Finding yourself pregnant again after infertility and miscarriages is terrifying, sad, joyful, and every in-between.
I am not quite having an identity crisis at the moment, but definitely feel out of sorts. You get used to life being a certain way. Even if you are not exactly thrilled with your lot, you make do.
And then something happens that throws your entire existence and self preservation into a tailspin.
While I will never be delighted to go through infertility, I had reached a comfortable acceptance. Being reproductively challenged was my thing. Some people have hangups about their weight or skin, some have major family issues, some have awful personalities, and some have so many problems you wonder how they get through the day. Some have infertility.
It becomes a part of you. It partly defines us. Sometimes for the better, sometimes for the worse, but it does.
This week I awoke in a body not my own. A body that does things I don’t do.
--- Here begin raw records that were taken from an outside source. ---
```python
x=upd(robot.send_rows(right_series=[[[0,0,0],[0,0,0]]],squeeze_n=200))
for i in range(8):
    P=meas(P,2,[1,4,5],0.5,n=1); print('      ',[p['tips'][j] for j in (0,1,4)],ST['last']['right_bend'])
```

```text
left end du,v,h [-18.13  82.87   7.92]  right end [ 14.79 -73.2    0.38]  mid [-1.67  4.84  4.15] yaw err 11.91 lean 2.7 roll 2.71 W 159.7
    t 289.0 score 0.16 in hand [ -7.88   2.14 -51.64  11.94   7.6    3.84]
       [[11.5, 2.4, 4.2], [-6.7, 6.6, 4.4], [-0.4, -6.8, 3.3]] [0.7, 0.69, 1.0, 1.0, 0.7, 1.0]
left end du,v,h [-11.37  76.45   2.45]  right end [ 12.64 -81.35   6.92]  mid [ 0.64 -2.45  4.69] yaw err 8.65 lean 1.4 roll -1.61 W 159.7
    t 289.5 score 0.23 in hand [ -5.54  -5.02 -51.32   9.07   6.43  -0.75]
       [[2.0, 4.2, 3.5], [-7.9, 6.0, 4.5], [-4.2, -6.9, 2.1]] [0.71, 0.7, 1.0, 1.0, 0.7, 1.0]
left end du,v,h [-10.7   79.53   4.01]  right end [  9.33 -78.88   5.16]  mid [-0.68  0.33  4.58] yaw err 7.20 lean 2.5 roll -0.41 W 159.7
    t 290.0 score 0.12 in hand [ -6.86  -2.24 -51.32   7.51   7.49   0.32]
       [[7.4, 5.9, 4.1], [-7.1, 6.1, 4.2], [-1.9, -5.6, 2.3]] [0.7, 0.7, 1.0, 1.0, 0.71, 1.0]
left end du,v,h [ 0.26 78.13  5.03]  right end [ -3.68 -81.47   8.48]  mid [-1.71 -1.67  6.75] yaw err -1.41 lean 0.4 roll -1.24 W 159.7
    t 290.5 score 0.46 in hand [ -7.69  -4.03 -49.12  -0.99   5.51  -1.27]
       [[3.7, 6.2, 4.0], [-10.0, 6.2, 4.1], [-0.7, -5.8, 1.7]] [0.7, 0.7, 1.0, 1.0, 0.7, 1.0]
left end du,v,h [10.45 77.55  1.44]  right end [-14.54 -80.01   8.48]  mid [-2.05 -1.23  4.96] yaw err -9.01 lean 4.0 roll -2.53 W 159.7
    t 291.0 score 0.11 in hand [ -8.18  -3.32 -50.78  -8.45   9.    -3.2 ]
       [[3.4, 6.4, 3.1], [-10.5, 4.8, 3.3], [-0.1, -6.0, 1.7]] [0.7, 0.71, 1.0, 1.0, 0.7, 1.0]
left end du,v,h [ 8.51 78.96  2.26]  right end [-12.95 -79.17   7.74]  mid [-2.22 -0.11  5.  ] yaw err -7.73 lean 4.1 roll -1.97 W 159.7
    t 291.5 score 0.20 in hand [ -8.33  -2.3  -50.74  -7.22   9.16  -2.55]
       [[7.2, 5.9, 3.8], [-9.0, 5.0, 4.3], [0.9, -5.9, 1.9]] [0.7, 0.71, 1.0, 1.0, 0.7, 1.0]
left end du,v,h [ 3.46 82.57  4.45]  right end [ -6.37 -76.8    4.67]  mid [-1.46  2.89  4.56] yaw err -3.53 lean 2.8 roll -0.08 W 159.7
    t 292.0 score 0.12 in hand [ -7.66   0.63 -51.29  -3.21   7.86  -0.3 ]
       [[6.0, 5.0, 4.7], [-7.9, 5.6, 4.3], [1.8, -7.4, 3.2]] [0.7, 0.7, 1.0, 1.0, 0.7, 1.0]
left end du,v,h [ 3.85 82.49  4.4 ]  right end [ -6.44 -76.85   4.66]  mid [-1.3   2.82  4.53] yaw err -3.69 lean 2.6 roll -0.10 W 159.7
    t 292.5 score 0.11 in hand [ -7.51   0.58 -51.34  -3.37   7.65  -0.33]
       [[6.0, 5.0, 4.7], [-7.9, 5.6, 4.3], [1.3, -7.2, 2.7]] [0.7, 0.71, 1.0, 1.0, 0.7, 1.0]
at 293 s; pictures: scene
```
The feeling was there. It hung like a saturated rain cloud, looming over us for days. I woke up and knew. Mr.JAC said he had known it too. There were no physical signs, no well-timed certainty, no hopeful sighs. But we knew.
I went digging through a drawer and pulled out a cheap internet HPT. They are not yet expired. Those suckers last forever. I tested on a ridiculously early day just to see the white. Stark white, perfectly negative, as it should be at that point. That was last Friday. When I was still me. Why did I test? I was out walking with my mom and a bird pooped on my head. She said it was a good omen.
I waited.
On Monday, I nearly forgot. I bounded out of bed without a care in the world and went along my way. Stopped short. And literally ran to the drawer for a strip.
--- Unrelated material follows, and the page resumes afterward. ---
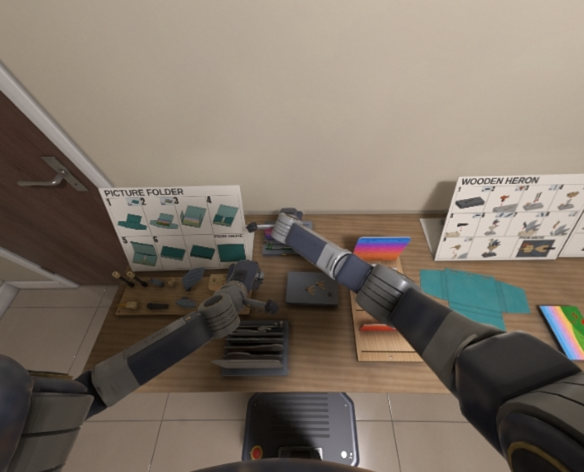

I watched the two lines develop on what was still a ridiculously early day. In fact it was a full five days sooner than the last time two lines appeared. I like to think that means this one is five days stronger. I repeated my actions all week, watching the lines darken each day.
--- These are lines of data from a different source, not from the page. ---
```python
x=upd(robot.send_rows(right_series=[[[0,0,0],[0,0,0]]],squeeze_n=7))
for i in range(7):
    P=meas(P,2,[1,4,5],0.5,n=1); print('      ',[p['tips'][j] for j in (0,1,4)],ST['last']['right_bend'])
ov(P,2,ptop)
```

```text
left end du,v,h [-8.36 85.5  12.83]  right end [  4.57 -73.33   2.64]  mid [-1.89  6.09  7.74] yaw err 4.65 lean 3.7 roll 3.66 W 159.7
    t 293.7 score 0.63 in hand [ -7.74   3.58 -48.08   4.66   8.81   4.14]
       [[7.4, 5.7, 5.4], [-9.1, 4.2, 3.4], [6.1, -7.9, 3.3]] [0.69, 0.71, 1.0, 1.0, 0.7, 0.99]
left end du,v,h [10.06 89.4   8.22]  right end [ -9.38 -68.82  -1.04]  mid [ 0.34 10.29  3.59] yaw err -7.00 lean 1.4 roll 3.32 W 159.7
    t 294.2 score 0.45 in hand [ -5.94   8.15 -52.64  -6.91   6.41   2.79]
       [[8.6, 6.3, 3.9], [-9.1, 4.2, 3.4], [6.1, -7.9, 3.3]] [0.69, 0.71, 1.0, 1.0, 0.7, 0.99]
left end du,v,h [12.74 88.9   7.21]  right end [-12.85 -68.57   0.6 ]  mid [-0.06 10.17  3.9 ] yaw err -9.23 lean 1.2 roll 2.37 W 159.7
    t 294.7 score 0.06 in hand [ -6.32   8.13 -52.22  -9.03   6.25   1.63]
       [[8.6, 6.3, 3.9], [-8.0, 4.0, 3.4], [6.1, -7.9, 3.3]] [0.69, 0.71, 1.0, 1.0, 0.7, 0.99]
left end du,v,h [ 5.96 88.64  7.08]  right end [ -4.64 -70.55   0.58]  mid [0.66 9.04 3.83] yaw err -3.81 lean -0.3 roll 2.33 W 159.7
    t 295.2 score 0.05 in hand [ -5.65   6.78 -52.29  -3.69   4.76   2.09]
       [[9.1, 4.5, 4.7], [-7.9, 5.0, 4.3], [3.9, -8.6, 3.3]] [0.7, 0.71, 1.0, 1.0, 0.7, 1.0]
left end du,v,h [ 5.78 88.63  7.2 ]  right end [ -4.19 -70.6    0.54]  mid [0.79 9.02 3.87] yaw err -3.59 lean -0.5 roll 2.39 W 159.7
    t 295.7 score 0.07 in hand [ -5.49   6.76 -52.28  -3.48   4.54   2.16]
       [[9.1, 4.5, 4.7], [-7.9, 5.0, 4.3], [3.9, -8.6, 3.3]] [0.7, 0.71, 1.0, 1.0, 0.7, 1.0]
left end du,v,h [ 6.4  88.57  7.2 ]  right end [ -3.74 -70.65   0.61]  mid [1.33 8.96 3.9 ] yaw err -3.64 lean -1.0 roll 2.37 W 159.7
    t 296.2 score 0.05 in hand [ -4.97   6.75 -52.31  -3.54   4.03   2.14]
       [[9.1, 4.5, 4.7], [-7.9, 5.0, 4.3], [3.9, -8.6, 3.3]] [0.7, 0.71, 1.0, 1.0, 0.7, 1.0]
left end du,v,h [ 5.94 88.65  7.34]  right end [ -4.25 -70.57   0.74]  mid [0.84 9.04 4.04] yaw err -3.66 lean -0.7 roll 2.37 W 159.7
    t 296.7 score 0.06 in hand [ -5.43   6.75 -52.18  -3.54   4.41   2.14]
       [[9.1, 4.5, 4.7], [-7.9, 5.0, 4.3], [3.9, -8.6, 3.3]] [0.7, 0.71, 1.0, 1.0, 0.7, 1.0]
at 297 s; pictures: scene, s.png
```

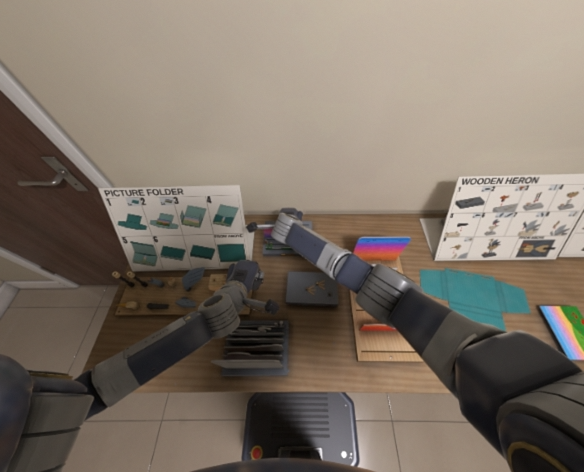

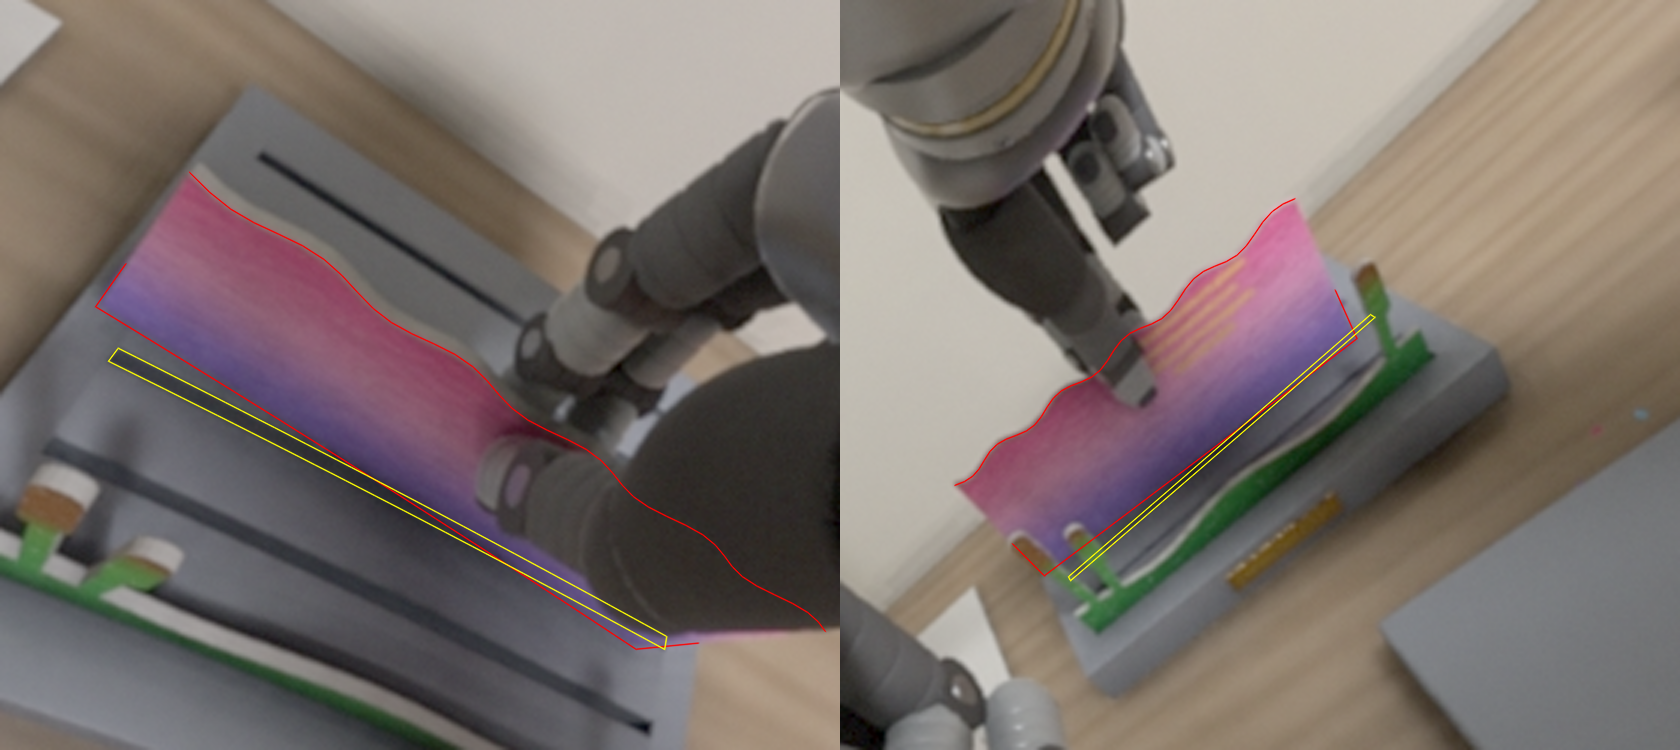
I couldn’t bring myself to voice the words to Mr.JAC. Instead I waited until last night and retrieved a digital test leftover from the last bomb drop. I handed him the finished test and sat silently on the sofa. He paused his movie.
“I had a feeling.”
“Yeah, me too.”
Hit play on the controller.
This sort of non-reaction is normal from him. He would react the same way if I told him we won the lottery or got evicted. It can be both a frustration and a relief.
I don’t know who this body belongs to. I am on my first official cycle since the D&C and am pregnant again? Twice in a row?
This does not happen to people like me. Last time was a fluke. A chance in Hell.
Or so I thought.
I spent quite a bit of time these past few days staring at lines and then staring at myself in the bathroom mirror. Infertile to fertile. I crossed my eyes and watched my image split in two.
And it is irrational, I know, but I can’t help but wonder when I have to give the body back. Because it simply cannot be mine. It has my scars. My birthmarks. My flaws and highlights. The same droops and swells ravaged by gravity and time.
But something is very, very different.